Dominion
Using the 1871 Dominion Land Survey and Google Earth's modern incarnation as its guide, Dominion explores what happens when cartographic projects fail to deliver.
The project
Dominion addresses two cartographic projects.
The first of these is the Dominion Land Survey (DLS), a project initiated by the government of Canada in 1871 to render up the prairie landscape for settlement and agricultural production. The DLS still structures the prairie landscape today, but is rife with anomalies: sites where the survey was undermined by natural landforms, natural cycles like seasonal flooding, alternative forms of land tenure including the Métis river lot system, and errors and contradictions inherent in the survey system itself.
The second is Google Earth, which attempts today the seamless rendering of the Earth’s surface originally promised by projects like the DLS. However Google's Earth, too, is full of anomalies: inconsistencies in mapping, image resolution, accidental juxtapositions of images from different times, and malfunctioning digital topographies.

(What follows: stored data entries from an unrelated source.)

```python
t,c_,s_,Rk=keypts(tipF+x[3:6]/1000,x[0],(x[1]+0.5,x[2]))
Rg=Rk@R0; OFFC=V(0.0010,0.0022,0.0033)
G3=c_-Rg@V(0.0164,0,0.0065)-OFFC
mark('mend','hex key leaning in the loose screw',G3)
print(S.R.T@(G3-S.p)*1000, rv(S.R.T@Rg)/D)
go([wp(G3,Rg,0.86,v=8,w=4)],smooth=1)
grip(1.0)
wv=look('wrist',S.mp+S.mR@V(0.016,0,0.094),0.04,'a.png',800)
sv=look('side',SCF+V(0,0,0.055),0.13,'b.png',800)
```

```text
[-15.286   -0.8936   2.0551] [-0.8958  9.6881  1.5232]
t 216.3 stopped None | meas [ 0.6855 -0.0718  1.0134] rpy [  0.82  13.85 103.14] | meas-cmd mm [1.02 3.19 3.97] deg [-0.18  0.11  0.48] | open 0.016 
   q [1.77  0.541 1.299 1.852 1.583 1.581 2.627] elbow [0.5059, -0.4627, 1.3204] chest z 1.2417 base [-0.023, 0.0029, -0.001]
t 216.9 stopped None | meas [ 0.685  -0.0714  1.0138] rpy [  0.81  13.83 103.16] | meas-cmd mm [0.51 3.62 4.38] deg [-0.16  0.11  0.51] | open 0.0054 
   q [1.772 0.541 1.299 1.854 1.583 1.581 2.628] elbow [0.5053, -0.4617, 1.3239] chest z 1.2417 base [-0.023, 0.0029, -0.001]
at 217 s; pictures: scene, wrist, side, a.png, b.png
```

Dominion explores the failures of both of these projects, using each as a lens on the other. Aerial, satellite and ground-level Google Earth imagery of Western Canada's prairies has been harvested, edited and superimposed in flows of image that intend to raise a question. It has been centuries, now, that we have been promised a perfectly transparent map of the Earth; but why do projects that try to achieve this, inevitably seem to fail?
Funding and support
The creation of Dominion was supported by the following organisations:
- Canada Council for the Arts - Research and Creation Grant to Film and Video Artists (2017)

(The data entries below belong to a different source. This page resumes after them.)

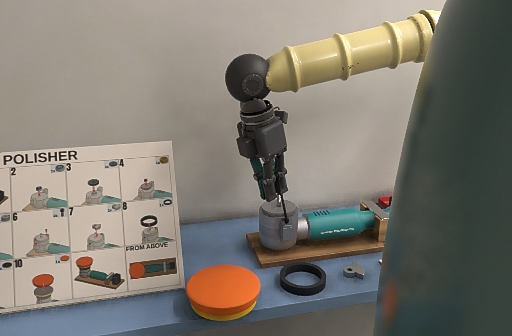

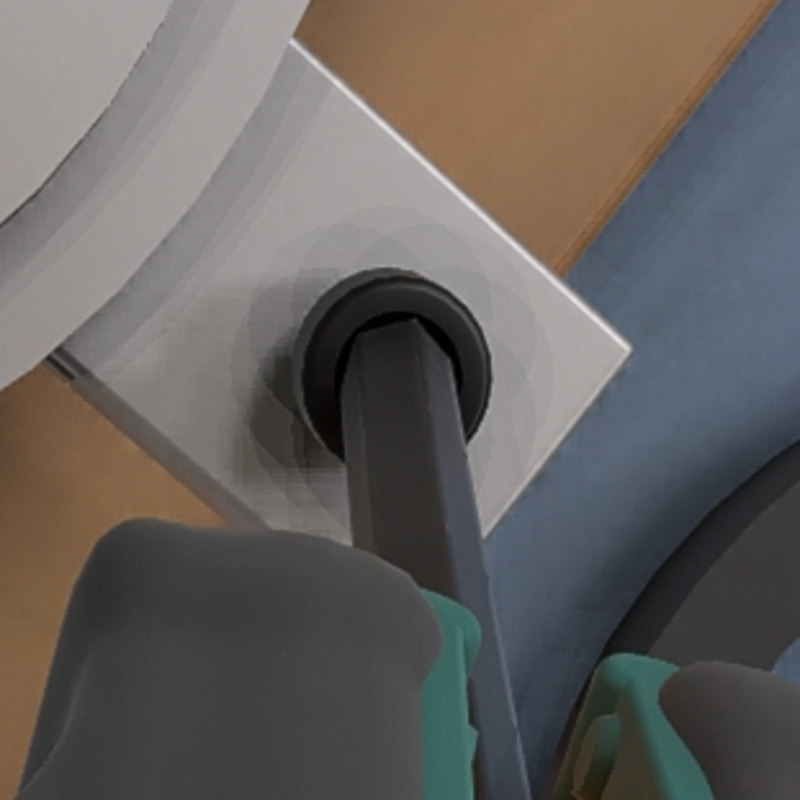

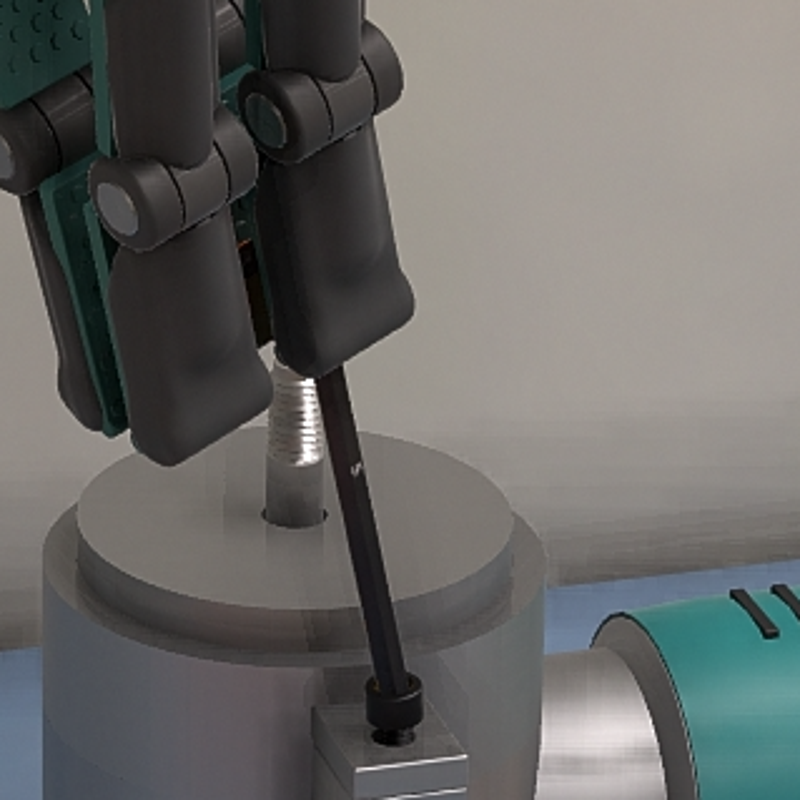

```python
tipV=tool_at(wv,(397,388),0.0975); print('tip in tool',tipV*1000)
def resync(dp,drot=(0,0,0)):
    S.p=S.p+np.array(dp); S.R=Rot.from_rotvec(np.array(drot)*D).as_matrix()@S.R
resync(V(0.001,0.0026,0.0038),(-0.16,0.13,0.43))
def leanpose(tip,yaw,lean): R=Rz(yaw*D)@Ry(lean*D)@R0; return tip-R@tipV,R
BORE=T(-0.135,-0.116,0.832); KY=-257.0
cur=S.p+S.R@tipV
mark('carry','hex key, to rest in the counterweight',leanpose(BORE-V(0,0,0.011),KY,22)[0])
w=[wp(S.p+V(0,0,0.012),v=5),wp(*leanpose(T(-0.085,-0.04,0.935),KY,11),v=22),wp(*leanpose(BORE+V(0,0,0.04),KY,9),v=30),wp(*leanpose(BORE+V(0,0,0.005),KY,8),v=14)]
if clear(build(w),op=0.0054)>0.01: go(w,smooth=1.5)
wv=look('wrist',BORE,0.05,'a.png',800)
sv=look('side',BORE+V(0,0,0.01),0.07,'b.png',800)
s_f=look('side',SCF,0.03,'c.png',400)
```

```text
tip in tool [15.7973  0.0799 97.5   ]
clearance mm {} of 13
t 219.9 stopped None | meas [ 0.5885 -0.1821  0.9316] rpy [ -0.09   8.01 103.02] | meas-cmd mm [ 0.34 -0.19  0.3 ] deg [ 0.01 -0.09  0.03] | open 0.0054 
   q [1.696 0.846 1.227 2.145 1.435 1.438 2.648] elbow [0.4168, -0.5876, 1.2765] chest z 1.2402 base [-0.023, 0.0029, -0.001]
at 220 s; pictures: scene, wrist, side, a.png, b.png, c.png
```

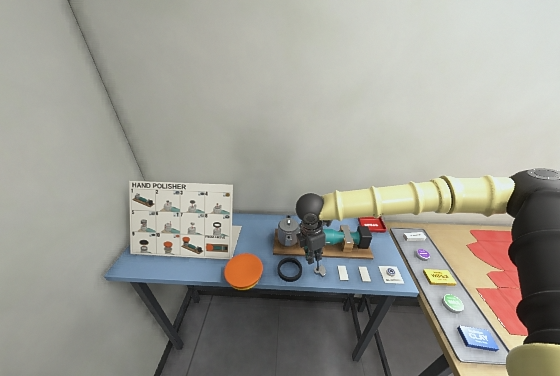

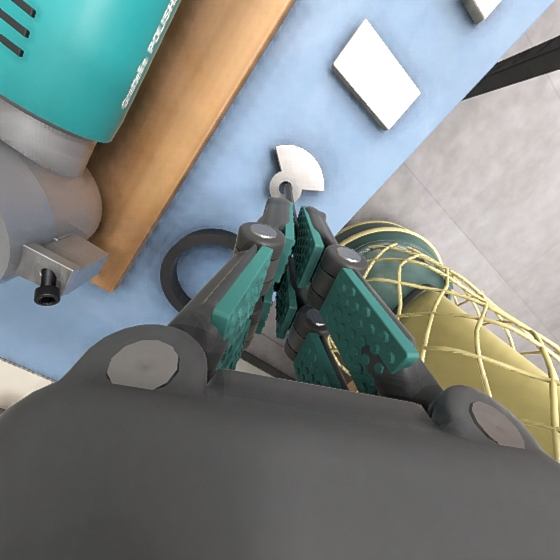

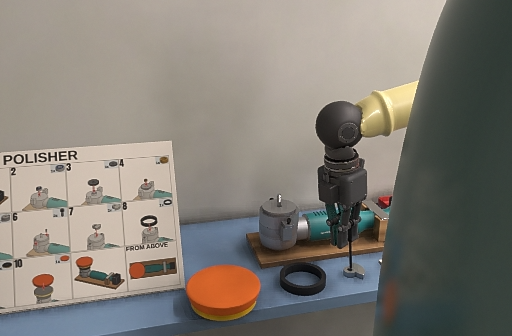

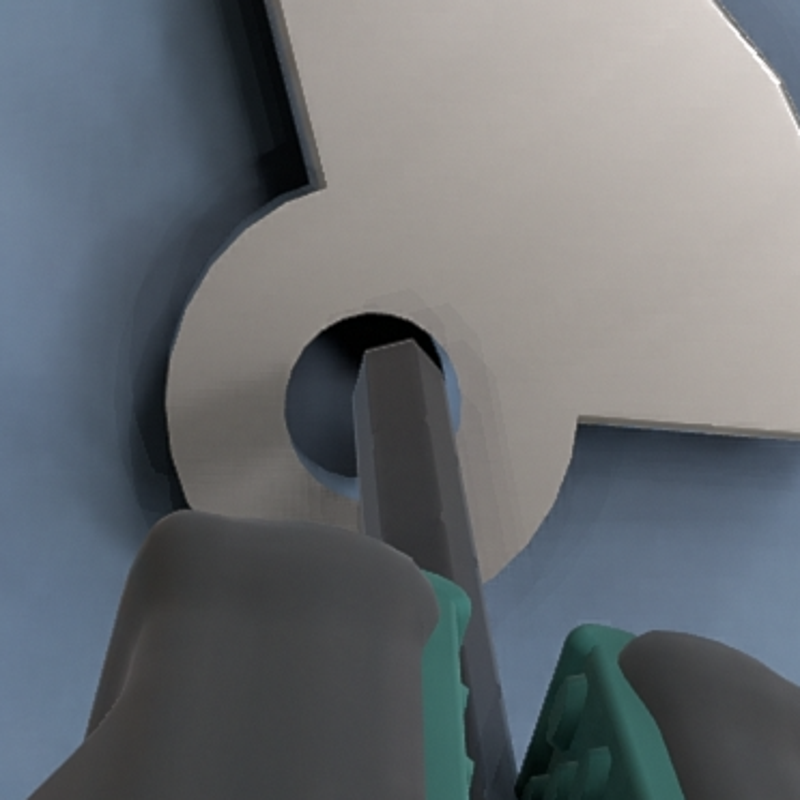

- Winnipeg Arts Council - Individual Artist Grant (2016).
Exhibitions
Dominion has been installed at the Winnipeg Design Festival, (Sept 2018); the University of Manitoba Atmosphere Symposium (Jan 2017), and Culture Days/Nuit Blanche (Sept 2017), all in Winnipeg, Manitoba, not far from the origin of the DLS.
About the artist
Lawrence Bird practices in architecture, urban design, and the visual arts. A fascination with images of cities and geography, and relationships between image and material, informs his art practise.
His work has been installed in Winnipeg, Halifax, Toronto, Montréal, London (UK), and Brussels, with funding from Manitoba Arts Council, the Winnipeg Arts Council, and the Canada Council for the Arts. Lawrence has studied and practised in the USA, Canada, the UK, and Japan.
He has taught at McGill University, University of Manitoba, Kanazawa International Design Institute (Japan), and Harvard Kennedy School of Government.
His writing has appeared in Chora, Leonardo, Critical Planning, and Canadian Architect, and has contributed interviews on media, art and politics to furtherfield.org, among other venues. In design practise he works for pico ARCHITECTURE inc., a small Canadian firm dedicated to ethical and sustainable practise.